Because 27OHChol induced upregulation of TLR6, we attempted to determine whether the TLR6-mediated pathway could be activated in the presence of this cholesterol oxide. THP-1 cells were treated with cholesterol or 27OHChol, followed by addition of FSL-1, a synthetic TLR6 agonist, and transcription of IL-1α and secretion of its corresponding gene product were then analyzed by realtime-PCR and ELISA, respectively. THP-1 cells secreted a low amount of IL-1α, which was not influenced by cholesterol, 27OHChol, or FSL-1 alone. Exposure of 27OHChol-treated THP-1 cells to FSL-1 resulted in significantly increased secretion of IL-1α. However, such enhanced secretion of IL-1α did not occur in cholesterol-treated THP-1 cells (Fig. 2A). Regarding transcription of IL-1α, the pattern of effects observed for treatment with 27OHChol and FSL-1 was similar to that observed with its secretion (Fig. 2B).

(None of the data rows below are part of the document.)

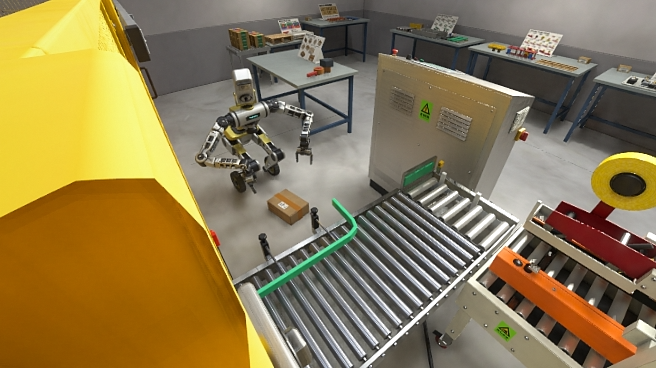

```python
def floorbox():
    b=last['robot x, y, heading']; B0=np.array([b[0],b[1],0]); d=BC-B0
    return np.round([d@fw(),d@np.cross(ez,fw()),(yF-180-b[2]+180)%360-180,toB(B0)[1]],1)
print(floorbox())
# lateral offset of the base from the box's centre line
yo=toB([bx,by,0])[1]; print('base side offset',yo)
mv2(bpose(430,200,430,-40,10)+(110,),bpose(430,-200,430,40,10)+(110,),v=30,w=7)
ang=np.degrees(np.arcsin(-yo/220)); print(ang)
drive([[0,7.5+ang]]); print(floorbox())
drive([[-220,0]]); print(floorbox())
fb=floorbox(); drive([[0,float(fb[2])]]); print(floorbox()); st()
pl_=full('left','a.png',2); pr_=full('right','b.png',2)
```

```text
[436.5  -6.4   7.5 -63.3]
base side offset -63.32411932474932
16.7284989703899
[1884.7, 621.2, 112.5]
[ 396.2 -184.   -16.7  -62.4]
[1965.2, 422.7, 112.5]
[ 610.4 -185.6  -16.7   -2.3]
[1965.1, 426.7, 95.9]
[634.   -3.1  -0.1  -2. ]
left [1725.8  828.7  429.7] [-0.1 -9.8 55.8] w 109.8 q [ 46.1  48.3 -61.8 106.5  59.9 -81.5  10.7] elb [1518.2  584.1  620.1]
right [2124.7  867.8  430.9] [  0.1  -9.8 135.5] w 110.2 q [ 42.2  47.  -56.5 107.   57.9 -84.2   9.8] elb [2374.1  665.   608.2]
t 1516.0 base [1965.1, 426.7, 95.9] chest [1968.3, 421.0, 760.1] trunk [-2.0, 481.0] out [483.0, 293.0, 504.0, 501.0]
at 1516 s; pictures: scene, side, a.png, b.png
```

Compared with control, the level of IL-1α transcripts was elevated by 6.8-fold in the presence of 27OHChol plus FSL-1. However, treatment with FSL-1, cholesterol, or 27OHChol alone or cholesterol plus FSL-1 did not influence the gene transcription of IL-1α.

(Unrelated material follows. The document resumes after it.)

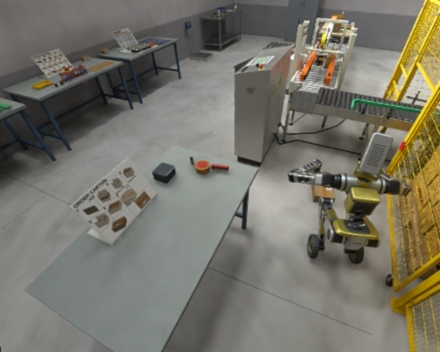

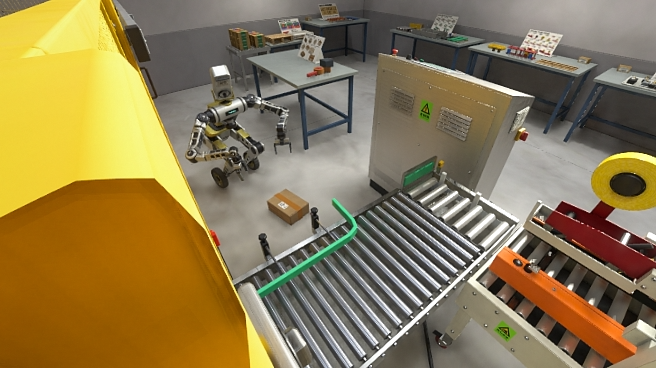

Stimulation of monocytic cells with 27OHChol or FSL-1 leads to activation of Akt [14,17]. Therefore, the question of whether the PI3K/Akt pathway played roles in IL-1α expression was investigated using inhibitors of LY294002 and Akti IV. First, we examined effects of inhibition of PI3K/Akt on expression of TLR6. Transcription of TLR6 increased by treatment with 27OHChol was significantly reduced in the presence of Akti IV (Fig. 3A). As described above, the amount of IL-1α released from THP-1 was markedly increased after stimulation with 27OHChol and FSL. However, the increase was significantly attenuated and almost completely inhibited in the presence of LY294002 and Akti IV, respectively (Fig. 3B). Two inhibitors, however, exhibited differences in their effects on transcription. The level of IL-1α transcripts increased after stimulation with 27OHChol plus FSL-1 in comparison with control, which was significantly reduced in the presence of Akti IV. In contrast, LY294002 had a marginal effect on transcription of IL-1α (Fig. 3C). The inhibited production of IL-1α was not due to cytotoxicity as AktiV did not influence viability of THP-1 cells, as determined by trypan blue dye exclusion (data not shown).

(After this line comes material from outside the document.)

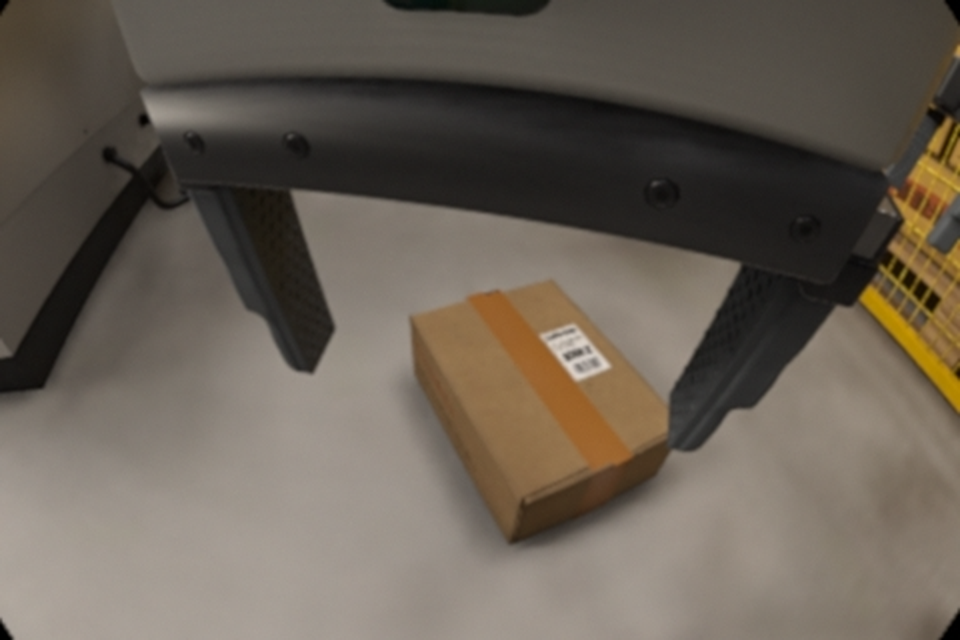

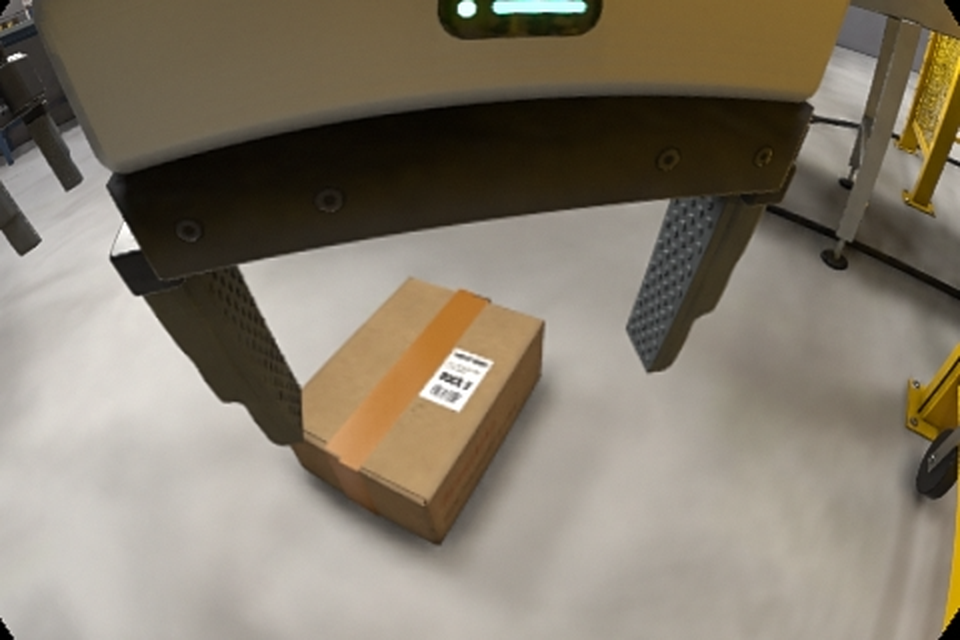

MAPKs play critical roles in secretion of multiple cytokines [18]. In addition, activation of MAPKs including extracellular signal-regulated kinase (ERK), p38 MAPK, and c-jun N-terminal kinase (JNK) by FSL-1 has been reported [17]. Therefore, using inhibitors of SB202190 (a p38 MAPK inhibitor), SP600125 (a JNK inhibitor), and U0126 (an MAPK kinase inhibitor), we investigated the question of whether the kinases played roles in expression of TLR6 and IL-1α. Addition of the inhibitors did not affect cell viability (data not shown). Transcription of TLR6 increased by treatment with 27OHChol was significantly reduced in the presence of U0126 (Fig. 4A). Significantly attenuated secretion of IL-1α induced by 27OHChol plus FSL-1 was observed in the presence of U0126, SB202190, or SP600125. Of the three inhibitors, U0126 showed the most efficient inhibition. The three inhibitors exhibited differential effects on transcription of IL-1α (Fig. 4B). Treatment with U0126 resulted in significantly reduced transcription of IL-1α induced by 27OHCHol plus FSL-1, whereas SB202190 and SP600125 did not affect its transcription (Fig. 4C). Collectively, these results indicated that ERK activity is required for TLR6-mediated expression of IL-1α.